Effect on Net Income of Inventory Errors
The Martin Company reported income before taxes of $370,000 for 2007 and $526,000 for 2008. A later audit produced the following information:
(a) The ending inventory for 2007 included 2,000 units erroneously priced at $5.90 per unit. The correct cost was $9.50 per unit.
(b) Merchandise costing $17,500 was shipped to the Martin Company, FOB shipping point, on December 26, 2007. The purchase was recorded in 2007, but the merchandise was excluded from the ending inventory because it was not received until January 4, 2008.
(c) On December 28, 2007, merchandise costing $2,900 was sold to Deluxe Paint Shop. Deluxe had asked Martin in writing to keep the merchandise for it until January 2, when it would come and pick it up. Because the merchandise was still in the store at year-end, the merchandise was included in the inventory count. The sale was correctly recorded in December 2007.
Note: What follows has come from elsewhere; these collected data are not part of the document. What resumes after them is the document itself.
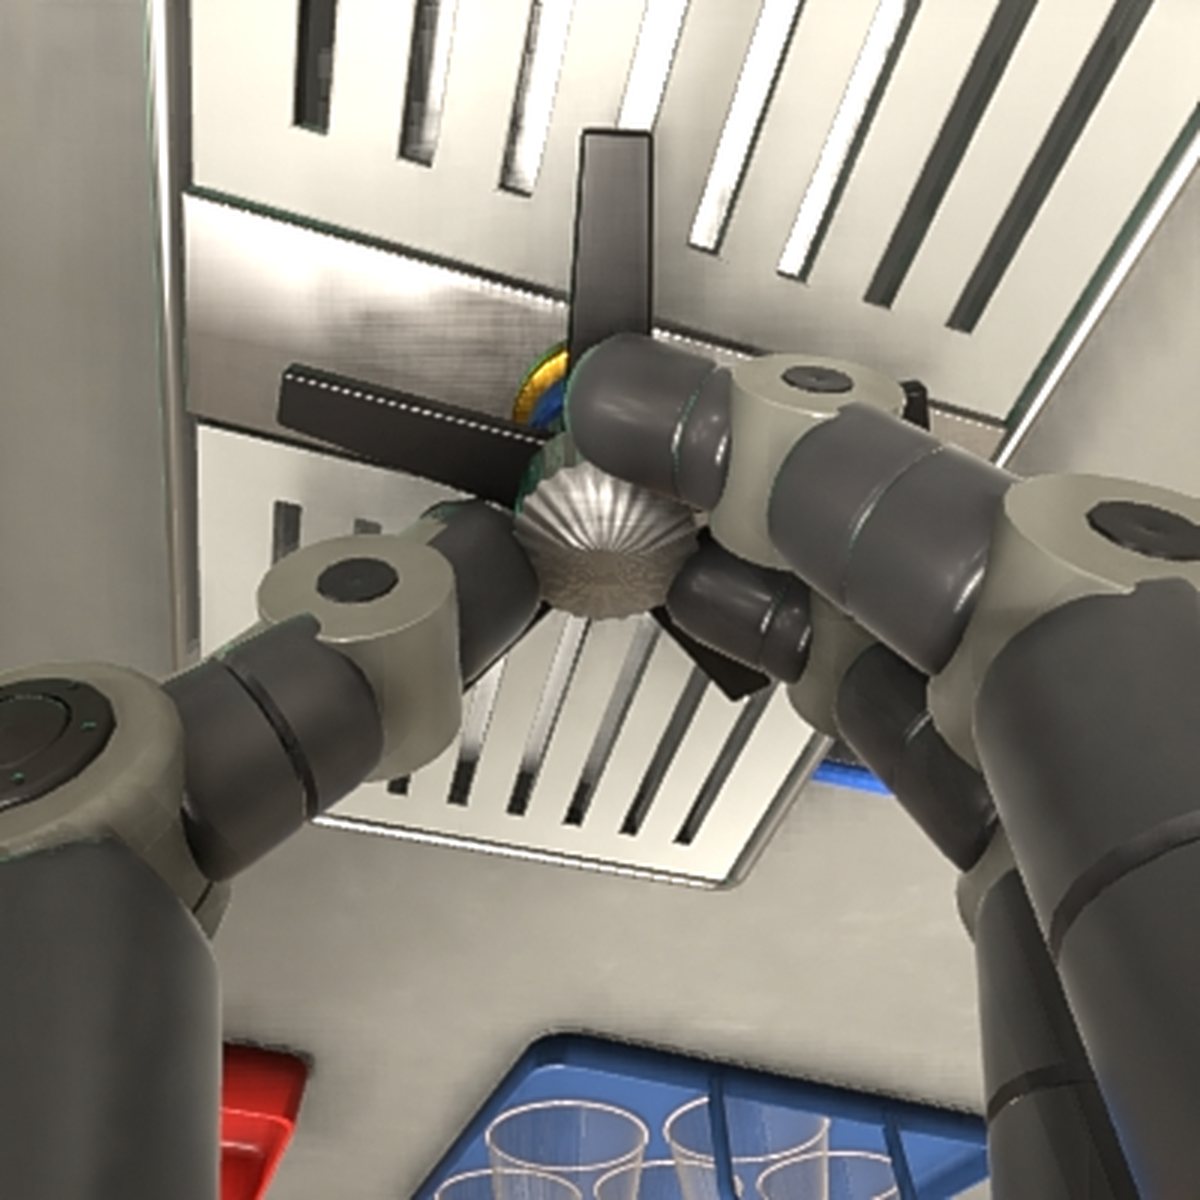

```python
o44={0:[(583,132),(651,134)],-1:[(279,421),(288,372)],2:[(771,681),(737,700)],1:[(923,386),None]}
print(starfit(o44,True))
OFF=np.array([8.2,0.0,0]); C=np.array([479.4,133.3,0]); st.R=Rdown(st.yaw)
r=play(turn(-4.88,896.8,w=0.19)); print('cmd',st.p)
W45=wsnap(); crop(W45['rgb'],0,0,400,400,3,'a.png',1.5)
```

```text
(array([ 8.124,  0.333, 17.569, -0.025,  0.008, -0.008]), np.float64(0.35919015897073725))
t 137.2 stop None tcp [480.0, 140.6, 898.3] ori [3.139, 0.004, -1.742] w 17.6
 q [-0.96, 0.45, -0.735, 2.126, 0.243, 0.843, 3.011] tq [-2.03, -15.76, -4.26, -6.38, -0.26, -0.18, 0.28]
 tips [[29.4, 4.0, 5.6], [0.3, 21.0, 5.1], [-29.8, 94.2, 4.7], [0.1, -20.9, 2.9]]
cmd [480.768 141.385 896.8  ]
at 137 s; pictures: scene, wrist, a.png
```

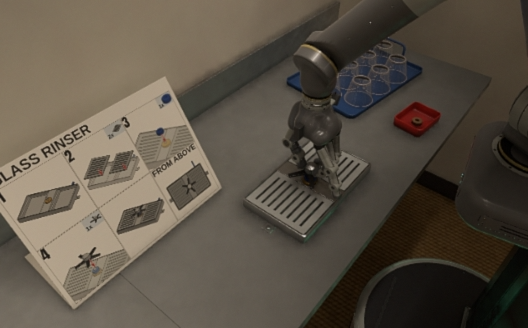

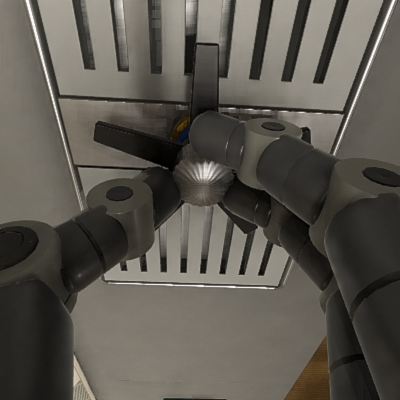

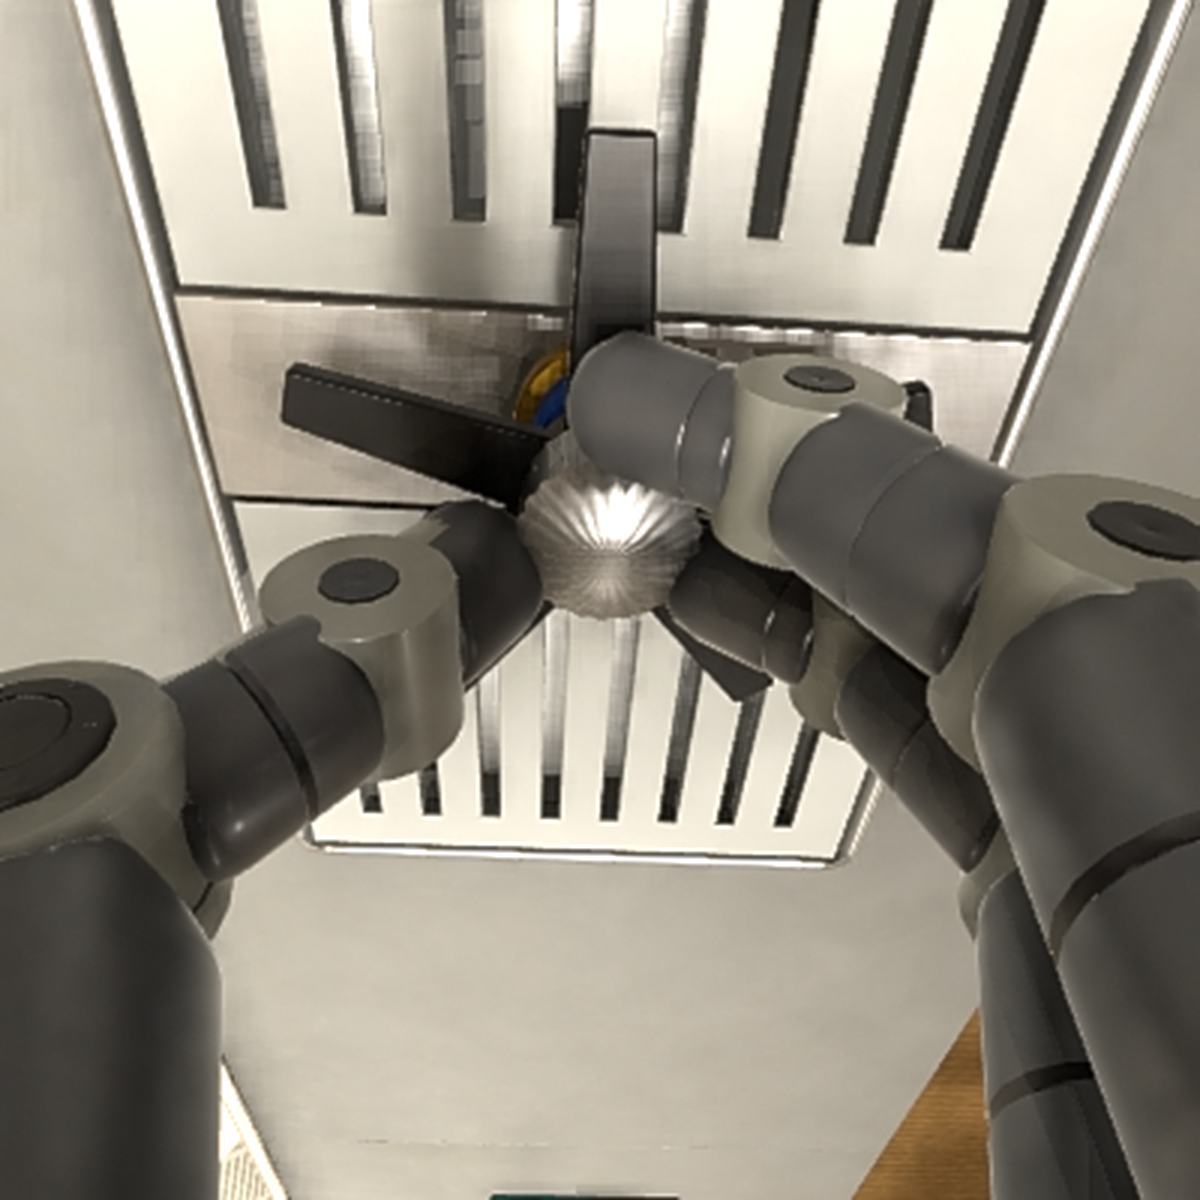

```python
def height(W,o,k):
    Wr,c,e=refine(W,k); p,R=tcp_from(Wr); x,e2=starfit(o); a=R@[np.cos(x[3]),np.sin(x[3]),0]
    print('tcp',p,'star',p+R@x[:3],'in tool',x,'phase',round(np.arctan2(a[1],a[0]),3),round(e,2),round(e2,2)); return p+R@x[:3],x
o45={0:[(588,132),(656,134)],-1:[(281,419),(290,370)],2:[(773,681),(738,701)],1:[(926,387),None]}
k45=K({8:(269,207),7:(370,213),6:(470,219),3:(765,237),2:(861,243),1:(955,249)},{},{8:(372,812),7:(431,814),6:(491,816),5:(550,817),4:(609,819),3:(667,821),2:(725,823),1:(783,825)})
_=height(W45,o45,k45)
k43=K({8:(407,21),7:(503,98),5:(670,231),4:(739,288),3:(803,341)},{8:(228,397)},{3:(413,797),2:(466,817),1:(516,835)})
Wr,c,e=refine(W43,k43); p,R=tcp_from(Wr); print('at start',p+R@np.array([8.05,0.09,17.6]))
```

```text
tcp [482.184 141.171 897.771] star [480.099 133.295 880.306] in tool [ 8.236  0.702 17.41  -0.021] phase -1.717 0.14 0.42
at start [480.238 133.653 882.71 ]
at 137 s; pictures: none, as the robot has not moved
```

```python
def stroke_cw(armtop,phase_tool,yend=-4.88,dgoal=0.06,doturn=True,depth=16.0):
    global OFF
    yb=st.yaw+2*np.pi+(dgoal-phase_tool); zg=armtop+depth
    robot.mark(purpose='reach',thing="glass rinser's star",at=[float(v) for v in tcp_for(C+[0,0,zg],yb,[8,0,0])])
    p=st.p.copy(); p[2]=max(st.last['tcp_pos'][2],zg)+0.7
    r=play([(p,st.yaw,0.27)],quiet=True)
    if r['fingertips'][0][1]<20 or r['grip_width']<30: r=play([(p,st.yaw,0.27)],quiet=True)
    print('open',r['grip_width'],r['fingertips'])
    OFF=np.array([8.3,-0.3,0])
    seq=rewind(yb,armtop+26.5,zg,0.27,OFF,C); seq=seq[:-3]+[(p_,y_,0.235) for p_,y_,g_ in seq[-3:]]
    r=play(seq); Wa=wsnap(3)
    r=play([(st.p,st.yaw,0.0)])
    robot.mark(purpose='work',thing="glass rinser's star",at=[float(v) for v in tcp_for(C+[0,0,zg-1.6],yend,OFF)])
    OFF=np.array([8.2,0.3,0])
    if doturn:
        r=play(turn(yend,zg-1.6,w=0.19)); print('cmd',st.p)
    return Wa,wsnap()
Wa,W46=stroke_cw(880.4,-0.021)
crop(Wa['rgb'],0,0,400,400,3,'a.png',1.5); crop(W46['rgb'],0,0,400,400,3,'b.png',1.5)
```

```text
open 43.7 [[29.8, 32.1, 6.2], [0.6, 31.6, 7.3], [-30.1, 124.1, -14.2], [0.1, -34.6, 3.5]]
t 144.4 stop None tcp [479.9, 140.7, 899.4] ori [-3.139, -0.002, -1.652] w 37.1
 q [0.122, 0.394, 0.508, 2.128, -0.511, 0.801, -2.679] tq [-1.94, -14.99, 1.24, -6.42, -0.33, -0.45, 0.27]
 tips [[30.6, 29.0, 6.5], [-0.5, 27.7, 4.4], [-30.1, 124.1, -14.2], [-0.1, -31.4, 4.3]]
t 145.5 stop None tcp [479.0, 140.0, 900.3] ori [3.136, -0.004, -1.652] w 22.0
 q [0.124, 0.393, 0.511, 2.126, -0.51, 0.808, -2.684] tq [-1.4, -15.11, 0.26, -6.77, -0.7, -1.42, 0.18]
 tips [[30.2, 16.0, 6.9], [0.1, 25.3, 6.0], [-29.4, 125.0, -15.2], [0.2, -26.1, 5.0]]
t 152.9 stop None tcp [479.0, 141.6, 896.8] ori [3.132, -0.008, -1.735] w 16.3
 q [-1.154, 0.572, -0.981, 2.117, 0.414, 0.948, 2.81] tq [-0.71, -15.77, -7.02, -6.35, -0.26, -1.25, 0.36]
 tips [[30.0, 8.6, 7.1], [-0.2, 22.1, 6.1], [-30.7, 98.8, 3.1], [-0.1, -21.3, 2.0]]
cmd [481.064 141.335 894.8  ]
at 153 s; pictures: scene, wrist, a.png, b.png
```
(d) Craft Company sold merchandise costing $1,500 to Martin Company. The purchase was made on December 29, 2007, and the merchandise was shipped on December 30. Terms were FOB shipping point. Because the Martin Company bookkeeper was on vacation, neither the purchase nor the receipt of goods was recorded on the books until January 2008.
Assume that all amounts are material and a physical count of inventory was taken every December 31.
1. Compute the corrected income before taxes for each year.
2. By what amount did the total income before taxes change for the two years combined?
3. Assume all errors were found in February 2008, just after the books were closed for 2007.What journal entry would be made? Martin uses a periodic inventory system.